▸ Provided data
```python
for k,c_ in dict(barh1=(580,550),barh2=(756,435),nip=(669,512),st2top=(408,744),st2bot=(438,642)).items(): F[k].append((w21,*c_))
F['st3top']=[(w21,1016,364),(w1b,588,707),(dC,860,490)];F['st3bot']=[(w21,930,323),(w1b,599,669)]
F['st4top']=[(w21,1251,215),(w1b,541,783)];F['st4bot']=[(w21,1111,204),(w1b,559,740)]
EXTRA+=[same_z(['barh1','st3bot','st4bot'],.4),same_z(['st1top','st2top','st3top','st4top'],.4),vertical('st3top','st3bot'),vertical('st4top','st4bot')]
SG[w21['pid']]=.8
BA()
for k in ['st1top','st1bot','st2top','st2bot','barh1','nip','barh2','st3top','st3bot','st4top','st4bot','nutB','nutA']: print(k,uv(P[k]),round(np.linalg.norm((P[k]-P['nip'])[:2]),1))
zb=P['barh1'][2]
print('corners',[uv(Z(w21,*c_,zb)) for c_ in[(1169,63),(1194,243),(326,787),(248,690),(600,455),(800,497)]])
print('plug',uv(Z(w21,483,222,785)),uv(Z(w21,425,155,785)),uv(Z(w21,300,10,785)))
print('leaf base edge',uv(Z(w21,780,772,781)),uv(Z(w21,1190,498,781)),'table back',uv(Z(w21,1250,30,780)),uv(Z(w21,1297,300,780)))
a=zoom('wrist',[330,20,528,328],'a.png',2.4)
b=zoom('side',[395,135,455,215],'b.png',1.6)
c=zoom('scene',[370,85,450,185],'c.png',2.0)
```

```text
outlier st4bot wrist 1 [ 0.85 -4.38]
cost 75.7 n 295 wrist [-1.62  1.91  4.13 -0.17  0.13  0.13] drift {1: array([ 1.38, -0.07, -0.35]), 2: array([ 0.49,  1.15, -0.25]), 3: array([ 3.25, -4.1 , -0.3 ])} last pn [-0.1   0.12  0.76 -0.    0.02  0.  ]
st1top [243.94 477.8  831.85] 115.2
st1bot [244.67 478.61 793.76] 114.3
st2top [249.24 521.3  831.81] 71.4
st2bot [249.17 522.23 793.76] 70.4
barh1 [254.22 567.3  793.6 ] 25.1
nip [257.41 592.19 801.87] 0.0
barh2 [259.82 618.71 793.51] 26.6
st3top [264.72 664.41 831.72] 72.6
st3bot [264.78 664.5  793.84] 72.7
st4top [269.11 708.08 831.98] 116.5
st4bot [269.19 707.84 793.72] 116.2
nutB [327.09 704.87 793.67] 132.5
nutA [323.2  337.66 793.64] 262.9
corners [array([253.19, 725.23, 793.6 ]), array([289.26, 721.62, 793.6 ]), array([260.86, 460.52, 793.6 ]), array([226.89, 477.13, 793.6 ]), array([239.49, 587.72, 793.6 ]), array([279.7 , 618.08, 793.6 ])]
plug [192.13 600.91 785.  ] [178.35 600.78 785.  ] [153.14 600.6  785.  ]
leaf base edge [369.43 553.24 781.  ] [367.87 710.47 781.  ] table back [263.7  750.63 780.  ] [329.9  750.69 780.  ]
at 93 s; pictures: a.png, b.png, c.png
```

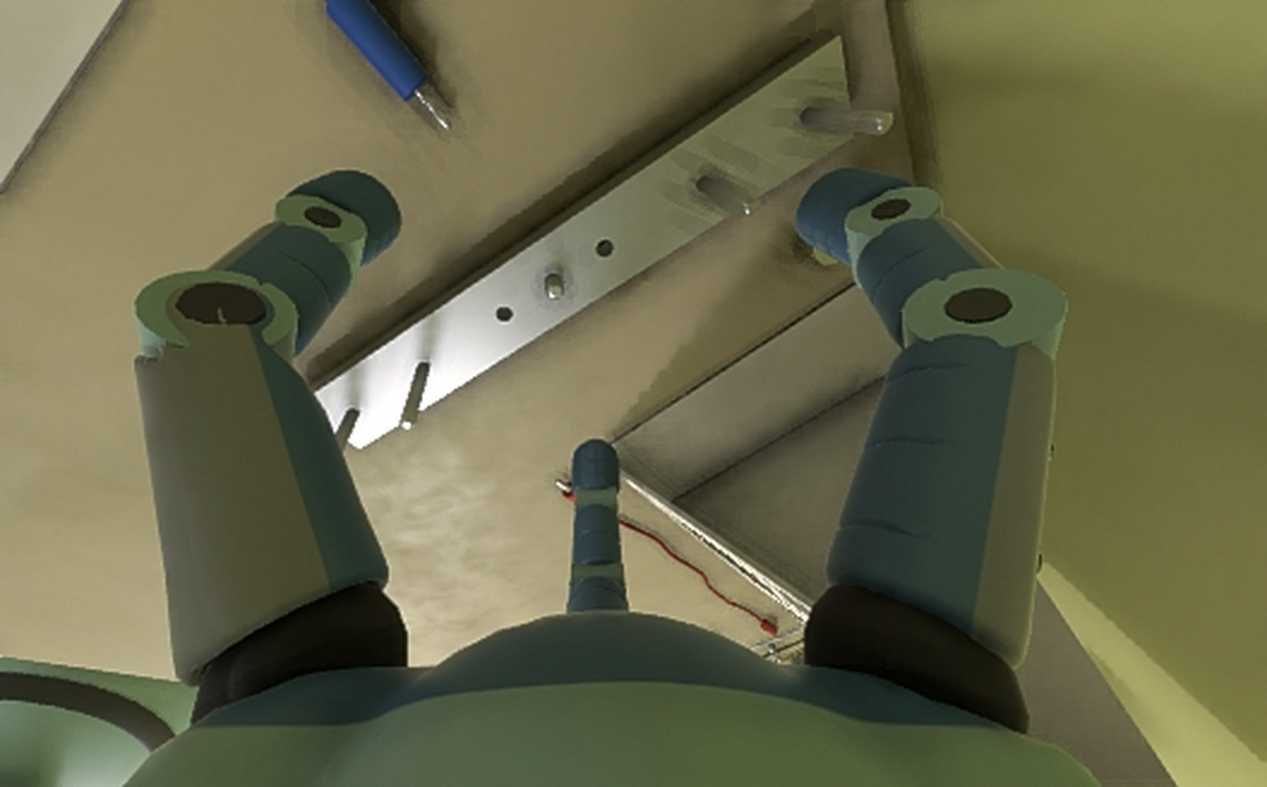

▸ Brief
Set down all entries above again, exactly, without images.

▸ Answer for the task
```python
for k,c_ in dict(barh1=(580,550),barh2=(756,435),nip=(669,512),st2top=(408,744),st2bot=(438,642)).items(): F[k].append((w21,*c_))
F['st3top']=[(w21,1016,364),(w1b,588,707),(dC,860,490)];F['st3bot']=[(w21,930,323),(w1b,599,669)]
F['st4top']=[(w21,1251,215),(w1b,541,783)];F['st4bot']=[(w21,1111,204),(w1b,559,740)]
EXTRA+=[same_z(['barh1','st3bot','st4bot'],.4),same_z(['st1top','st2top','st3top','st4top'],.4),vertical('st3top','st3bot'),vertical('st4top','st4bot')]
SG[w21['pid']]=.8
BA()
for k in ['st1top','st1bot','st2top','st2bot','barh1','nip','barh2','st3top','st3bot','st4top','st4bot','nutB','nutA']: print(k,uv(P[k]),round(np.linalg.norm((P[k]-P['nip'])[:2]),1))
zb=P['barh1'][2]
print('corners',[uv(Z(w21,*c_,zb)) for c_ in[(1169,63),(1194,243),(326,787),(248,690),(600,455),(800,497)]])
print('plug',uv(Z(w21,483,222,785)),uv(Z(w21,425,155,785)),uv(Z(w21,300,10,785)))
print('leaf base edge',uv(Z(w21,780,772,781)),uv(Z(w21,1190,498,781)),'table back',uv(Z(w21,1250,30,780)),uv(Z(w21,1297,300,780)))
a=zoom('wrist',[330,20,528,328],'a.png',2.4)
b=zoom('side',[395,135,455,215],'b.png',1.6)
c=zoom('scene',[370,85,450,185],'c.png',2.0)
```

```text
outlier st4bot wrist 1 [ 0.85 -4.38]
cost 75.7 n 295 wrist [-1.62  1.91  4.13 -0.17  0.13  0.13] drift {1: array([ 1.38, -0.07, -0.35]), 2: array([ 0.49,  1.15, -0.25]), 3: array([ 3.25, -4.1 , -0.3 ])} last pn [-0.1   0.12  0.76 -0.    0.02  0.  ]
st1top [243.94 477.8  831.85] 115.2
st1bot [244.67 478.61 793.76] 114.3
st2top [249.24 521.3  831.81] 71.4
st2bot [249.17 522.23 793.76] 70.4
barh1 [254.22 567.3  793.6 ] 25.1
nip [257.41 592.19 801.87] 0.0
barh2 [259.82 618.71 793.51] 26.6
st3top [264.72 664.41 831.72] 72.6
st3bot [264.78 664.5  793.84] 72.7
st4top [269.11 708.08 831.98] 116.5
st4bot [269.19 707.84 793.72] 116.2
nutB [327.09 704.87 793.67] 132.5
nutA [323.2  337.66 793.64] 262.9
corners [array([253.19, 725.23, 793.6 ]), array([289.26, 721.62, 793.6 ]), array([260.86, 460.52, 793.6 ]), array([226.89, 477.13, 793.6 ]), array([239.49, 587.72, 793.6 ]), array([279.7 , 618.08, 793.6 ])]
plug [192.13 600.91 785.  ] [178.35 600.78 785.  ] [153.14 600.6  785.  ]
leaf base edge [369.43 553.24 781.  ] [367.87 710.47 781.  ] table back [263.7  750.63 780.  ] [329.9  750.69 780.  ]
at 93 s; pictures: a.png, b.png, c.png
```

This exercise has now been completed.